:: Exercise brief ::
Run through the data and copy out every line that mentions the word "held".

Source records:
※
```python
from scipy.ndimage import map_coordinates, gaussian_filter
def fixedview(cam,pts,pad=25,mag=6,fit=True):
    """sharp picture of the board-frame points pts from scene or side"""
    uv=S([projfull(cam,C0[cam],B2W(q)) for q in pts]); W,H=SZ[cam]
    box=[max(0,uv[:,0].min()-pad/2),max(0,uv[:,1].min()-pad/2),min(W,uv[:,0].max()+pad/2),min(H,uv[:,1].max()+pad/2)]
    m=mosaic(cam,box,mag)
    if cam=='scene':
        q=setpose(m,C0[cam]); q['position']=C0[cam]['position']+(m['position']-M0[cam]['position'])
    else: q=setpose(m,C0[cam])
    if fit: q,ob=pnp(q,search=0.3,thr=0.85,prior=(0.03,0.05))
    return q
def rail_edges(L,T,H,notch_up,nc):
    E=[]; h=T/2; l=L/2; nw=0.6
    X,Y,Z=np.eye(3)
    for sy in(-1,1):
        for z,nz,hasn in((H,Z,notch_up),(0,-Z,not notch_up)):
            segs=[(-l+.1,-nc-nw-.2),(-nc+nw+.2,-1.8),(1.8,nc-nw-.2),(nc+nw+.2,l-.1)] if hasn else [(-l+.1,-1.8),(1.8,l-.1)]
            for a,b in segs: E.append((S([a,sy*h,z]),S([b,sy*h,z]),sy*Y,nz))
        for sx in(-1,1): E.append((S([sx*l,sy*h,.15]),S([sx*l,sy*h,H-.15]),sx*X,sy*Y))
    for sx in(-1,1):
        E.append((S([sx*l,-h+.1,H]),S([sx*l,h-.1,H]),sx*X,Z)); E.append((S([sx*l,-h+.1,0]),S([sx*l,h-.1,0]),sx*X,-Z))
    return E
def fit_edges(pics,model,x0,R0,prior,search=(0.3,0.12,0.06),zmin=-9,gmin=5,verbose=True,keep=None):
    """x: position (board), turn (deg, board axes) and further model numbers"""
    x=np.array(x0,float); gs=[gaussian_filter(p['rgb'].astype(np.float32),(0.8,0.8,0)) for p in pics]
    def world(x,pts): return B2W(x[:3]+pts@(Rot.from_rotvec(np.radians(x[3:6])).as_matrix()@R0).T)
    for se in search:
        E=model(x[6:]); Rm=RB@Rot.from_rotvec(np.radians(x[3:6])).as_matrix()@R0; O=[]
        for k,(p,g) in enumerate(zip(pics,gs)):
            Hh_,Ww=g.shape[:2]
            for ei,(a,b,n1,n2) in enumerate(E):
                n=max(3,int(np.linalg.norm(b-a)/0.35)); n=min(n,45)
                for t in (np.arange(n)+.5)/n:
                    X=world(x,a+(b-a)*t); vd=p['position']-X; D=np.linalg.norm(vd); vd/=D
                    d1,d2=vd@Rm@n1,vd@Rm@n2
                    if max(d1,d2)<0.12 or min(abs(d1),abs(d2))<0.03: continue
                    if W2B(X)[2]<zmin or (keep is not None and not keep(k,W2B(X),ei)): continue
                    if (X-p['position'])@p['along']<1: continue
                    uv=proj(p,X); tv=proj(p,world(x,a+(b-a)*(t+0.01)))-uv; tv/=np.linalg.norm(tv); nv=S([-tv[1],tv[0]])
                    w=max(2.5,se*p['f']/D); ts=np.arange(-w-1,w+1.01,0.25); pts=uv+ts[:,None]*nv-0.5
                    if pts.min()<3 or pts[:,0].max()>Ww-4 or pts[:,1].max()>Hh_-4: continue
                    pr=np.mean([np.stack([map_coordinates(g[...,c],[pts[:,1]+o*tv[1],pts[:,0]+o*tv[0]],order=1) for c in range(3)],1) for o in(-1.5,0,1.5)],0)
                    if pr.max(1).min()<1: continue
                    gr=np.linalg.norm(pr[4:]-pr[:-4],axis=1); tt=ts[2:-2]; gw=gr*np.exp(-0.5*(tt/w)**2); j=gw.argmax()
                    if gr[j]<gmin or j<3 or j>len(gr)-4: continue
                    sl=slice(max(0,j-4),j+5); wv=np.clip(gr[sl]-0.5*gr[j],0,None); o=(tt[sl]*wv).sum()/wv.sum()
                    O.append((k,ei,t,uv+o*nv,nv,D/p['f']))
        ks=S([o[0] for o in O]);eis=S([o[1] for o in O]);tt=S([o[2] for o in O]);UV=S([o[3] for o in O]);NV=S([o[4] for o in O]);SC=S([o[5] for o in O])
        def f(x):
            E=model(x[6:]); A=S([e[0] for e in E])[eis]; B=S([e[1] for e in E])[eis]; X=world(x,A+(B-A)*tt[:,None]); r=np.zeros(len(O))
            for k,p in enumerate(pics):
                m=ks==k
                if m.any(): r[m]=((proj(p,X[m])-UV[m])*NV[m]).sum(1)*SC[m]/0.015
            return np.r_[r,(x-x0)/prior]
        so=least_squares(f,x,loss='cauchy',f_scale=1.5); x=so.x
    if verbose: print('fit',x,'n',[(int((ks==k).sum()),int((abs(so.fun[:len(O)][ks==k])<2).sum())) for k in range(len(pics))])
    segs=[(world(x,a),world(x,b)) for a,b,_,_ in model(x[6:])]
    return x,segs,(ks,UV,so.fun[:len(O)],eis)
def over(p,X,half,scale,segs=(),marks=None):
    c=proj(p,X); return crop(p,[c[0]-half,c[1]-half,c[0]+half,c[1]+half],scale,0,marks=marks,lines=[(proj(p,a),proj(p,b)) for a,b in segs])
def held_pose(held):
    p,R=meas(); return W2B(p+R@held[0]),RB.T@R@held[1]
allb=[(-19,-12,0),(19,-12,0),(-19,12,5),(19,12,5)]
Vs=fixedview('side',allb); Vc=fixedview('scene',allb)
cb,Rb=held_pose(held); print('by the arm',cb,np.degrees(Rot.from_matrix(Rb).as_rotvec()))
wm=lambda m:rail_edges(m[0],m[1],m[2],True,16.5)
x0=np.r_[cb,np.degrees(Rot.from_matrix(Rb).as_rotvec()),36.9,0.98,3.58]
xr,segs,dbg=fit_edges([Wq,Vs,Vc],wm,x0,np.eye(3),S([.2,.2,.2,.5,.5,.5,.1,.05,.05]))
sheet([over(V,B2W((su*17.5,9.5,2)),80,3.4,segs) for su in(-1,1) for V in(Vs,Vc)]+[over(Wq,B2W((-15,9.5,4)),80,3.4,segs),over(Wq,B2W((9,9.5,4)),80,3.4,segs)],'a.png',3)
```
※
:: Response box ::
def held_pose(held):
    p,R=meas(); return W2B(p+R@held[0]),RB.T@R@held[1]
cb,Rb=held_pose(held); print('by the arm',cb,np.degrees(Rot.from_matrix(Rb).as_rotvec()))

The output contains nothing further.